Chairman of the Assembly of Experts
- In office 10 March 2015 – 24 May 2016
- Preceded by: Mohammad-Reza Mahdavi Kani
- Succeeded by: Ahmad Jannati

4th Chief Justice of Iran
- In office 15 August 1989 – 14 August 1999
- Appointed by: Ali Khamenei
- Preceded by: Abdul-Karim Mousavi Ardebili
- Succeeded by: Mahmoud Hashemi Shahroudi

Member of the Assembly of Experts
- In office 21 February 1991 – 23 May 2016
- Constituency: Tehran Province
- Majority: 970,192 (4th assembly)

Member of the Parliament of Iran
- In office 28 May 1984 – 27 May 1988
- Constituency: Tehran, Rey and Shemiranat
- Majority: 156,049 (93.1%)
- In office 28 May 1980 – 27 May 1984
- Constituency: Qom
- Majority: 129,678 (83.1%)

Member of Assembly of Experts for the Constitution
- In office 19 August 1979 – 15 November 1979
- Constituency: Bakhtaran Province
- Majority: 101,735 (46%)

Personal details
- Born: 2 July 1931 Esfahan, Imperial State of Iran
- Died: 9 December 2020 (aged 89) Qom, Iran
- Resting place: Fatima Masumeh Shrine
- Party: Combatant Clergy Association Society of Seminary Teachers of Qom
- Other political affiliations: Islamic Republican Party (1979–1987)
- Spouse: Batoul Azari ​(died 2020)​
- Children: 4

= Mohammad Yazdi =

Iranian Ayatollah (1931–2020)

Mohammad Yazdi (محمد یزدی; 2 July 1931 – 9 December 2020) was an Iranian conservative and principlist cleric who served as the head of Judiciary System of Iran between 1989 and 1999. In 2015, he was elected to lead Iran's Assembly of Experts, defeating Akbar Hashemi Rafsanjani, a former president, by a vote count of 47 to 24.

==Early life==
Mohammad Yazdi was born in 1931 to a religious family at Isfahan.
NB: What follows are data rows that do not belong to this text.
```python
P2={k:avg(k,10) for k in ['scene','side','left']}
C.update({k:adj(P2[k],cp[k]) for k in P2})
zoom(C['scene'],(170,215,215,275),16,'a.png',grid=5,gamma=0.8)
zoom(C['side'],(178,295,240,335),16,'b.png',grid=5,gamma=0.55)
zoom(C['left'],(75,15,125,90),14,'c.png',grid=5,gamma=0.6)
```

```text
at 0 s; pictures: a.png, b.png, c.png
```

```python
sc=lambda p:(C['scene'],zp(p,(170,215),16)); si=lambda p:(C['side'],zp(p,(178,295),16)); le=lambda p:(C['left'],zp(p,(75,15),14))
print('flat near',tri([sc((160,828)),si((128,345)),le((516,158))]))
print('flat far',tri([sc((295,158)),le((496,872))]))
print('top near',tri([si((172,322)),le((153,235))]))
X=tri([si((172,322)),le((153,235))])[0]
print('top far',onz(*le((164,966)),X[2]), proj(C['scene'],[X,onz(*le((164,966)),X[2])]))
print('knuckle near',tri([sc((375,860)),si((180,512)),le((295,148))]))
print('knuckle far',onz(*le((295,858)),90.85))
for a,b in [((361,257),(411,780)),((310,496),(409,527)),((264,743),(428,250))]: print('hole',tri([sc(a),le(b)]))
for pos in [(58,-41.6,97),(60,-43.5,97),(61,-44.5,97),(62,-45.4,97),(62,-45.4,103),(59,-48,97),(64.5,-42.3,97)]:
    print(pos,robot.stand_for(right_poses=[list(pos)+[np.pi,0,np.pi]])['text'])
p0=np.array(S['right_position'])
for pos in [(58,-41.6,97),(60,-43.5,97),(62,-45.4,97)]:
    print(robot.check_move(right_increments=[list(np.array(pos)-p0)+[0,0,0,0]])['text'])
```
Sheikh Ali Yazdi, his father, was a student of Sheikh Abdul Karim Haeri and at one of the Isfahan mosques as chief mullah for Friday prayers and ceremonies investigated the people's problems.

===Education===

At first, Ayatollah Yazdi learned Persian language from his father and then went to Maktab. Also he departed to newly founded school to continue his education. When he went to Qom, he resided at the Feyziyeh School and learned religious courses from scholars such as Mohammad Ali Araki, Ayatollah Sheikh Muhammad Taqi Amoli, Ayatollah Shahroudi, Grand Ayatollah Hossein Borujerdi and Ruhollah Khomeini.

==Political career==

===Before victory of Iranian Revolution===

Ayatollah Yazdi usually gave the lectures at mosques and house of scholars. Also he taught Morality course at the Feyziyeh School and discussed politic subjects.
Mohammad Yazdi was exiled by SAVAK many times to Bandar Lengeh, Bushehr and Rudbar.

===After victory of Iranian Revolution===

After Ayatollah Khamenei became leader of the Islamic Republic, Ayatollah Yazdi served as the president of the Supreme Court. He remained in the post for many years before being replaced by Muhammad Hashemi Shahroudi.
Yazdi was a member of the Assembly of Experts and the Guardian Council. He served as the interim Friday prayer leader of Tehran.

This is some of the political career of Ayatollah Yazdi after The Islamic Revolution as follows:
- Management of Imam Khomeini's Office in Qom
- Member of the dispute resolution council between Mohammad-Ali Rajai and Abolhassan Banisadr
- Member of the Assembly of Experts constitution in 1979
- Temporary Tehran's Friday Prayer Imam, 1982 to late 1990s
- Chief Justice of Iran 1989 to 1999
- Member of the Assembly of Experts, 1991 to 2016
- Member of Iranian Parliament from 1980 to 1988 in Qom and Tehran
- Vice chairman of Iranian Parliament in the first and second periods
- Member of Guardian Council in the periods of the second, fourth, fifth, sixth and seventh
- One of the founders and secretary of Society of Seminary Teachers of Qom

==Political views==

===United States===

In the run-up to the February 2016 elections, Yazdi opposed bilateral relations with the United States. In the popular election held in February 2016 for Assembly of Experts candidates, incumbent Chairman Yazdi was not among the 16 experts who received enough votes to represent Tehran in the Fifth Assembly of Experts.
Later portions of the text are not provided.